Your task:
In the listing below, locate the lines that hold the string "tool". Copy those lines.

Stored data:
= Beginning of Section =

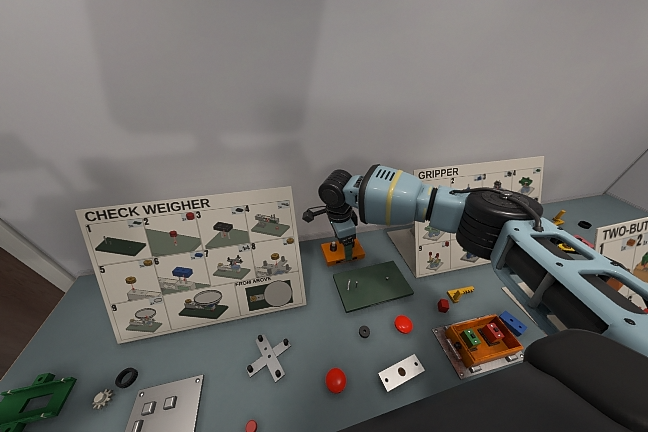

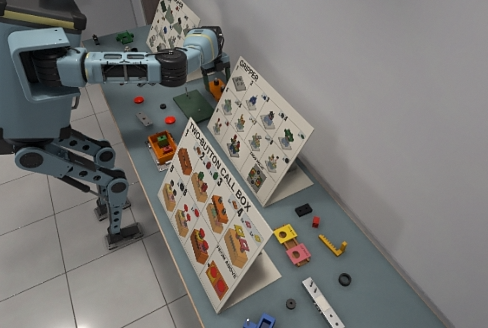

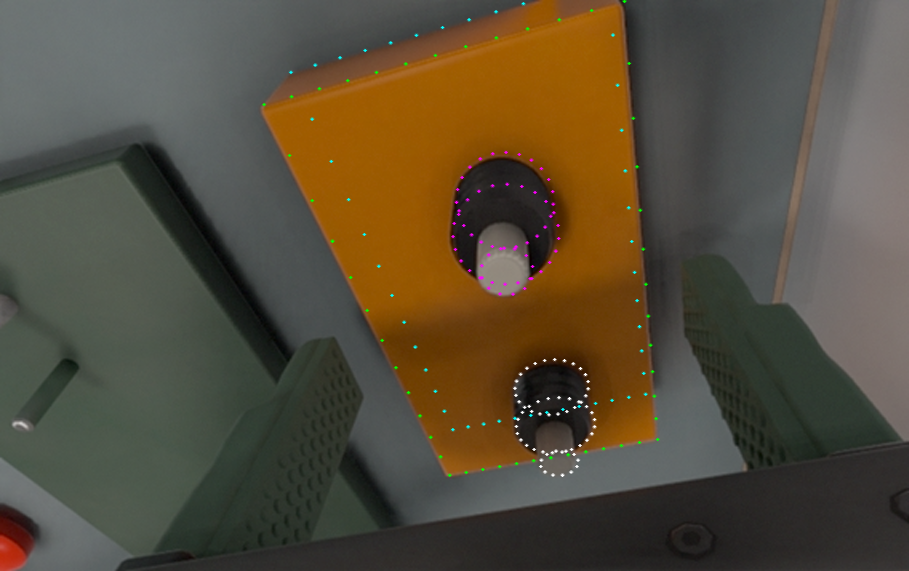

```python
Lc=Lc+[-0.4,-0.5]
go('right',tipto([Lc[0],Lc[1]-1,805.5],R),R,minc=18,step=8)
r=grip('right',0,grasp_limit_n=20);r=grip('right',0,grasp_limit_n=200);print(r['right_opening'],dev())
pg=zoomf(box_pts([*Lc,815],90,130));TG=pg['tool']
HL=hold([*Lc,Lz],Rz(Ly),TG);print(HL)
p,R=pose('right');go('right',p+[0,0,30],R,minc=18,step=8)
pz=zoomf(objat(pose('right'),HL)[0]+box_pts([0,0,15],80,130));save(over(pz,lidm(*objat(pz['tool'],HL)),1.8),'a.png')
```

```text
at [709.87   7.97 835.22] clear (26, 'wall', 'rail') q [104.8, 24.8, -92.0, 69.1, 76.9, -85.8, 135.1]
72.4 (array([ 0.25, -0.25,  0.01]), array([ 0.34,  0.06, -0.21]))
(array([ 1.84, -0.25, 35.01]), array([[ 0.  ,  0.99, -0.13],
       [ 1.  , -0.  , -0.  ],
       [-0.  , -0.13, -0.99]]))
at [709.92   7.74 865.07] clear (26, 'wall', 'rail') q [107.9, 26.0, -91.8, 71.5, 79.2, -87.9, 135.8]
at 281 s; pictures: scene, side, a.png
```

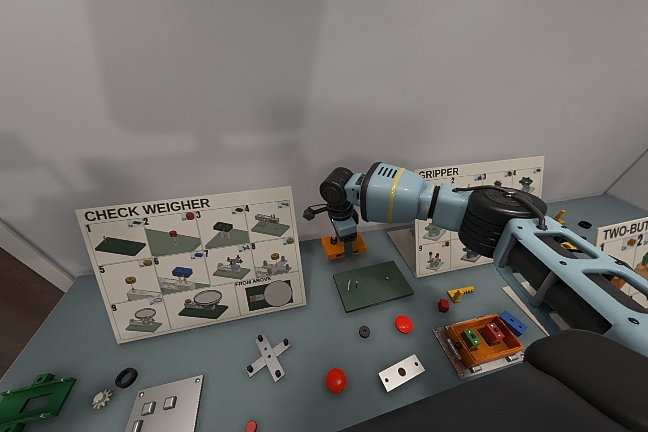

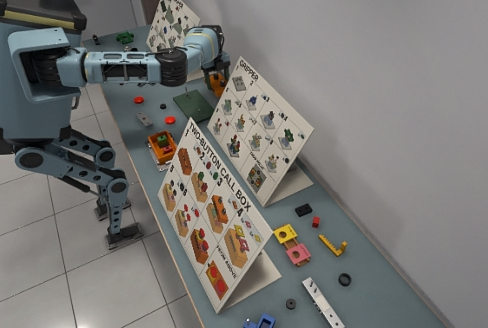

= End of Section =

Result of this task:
pg=zoomf(box_pts([*Lc,815],90,130));TG=pg['tool']
pz=zoomf(objat(pose('right'),HL)[0]+box_pts([0,0,15],80,130));save(over(pz,lidm(*objat(pz['tool'],HL)),1.8),'a.png')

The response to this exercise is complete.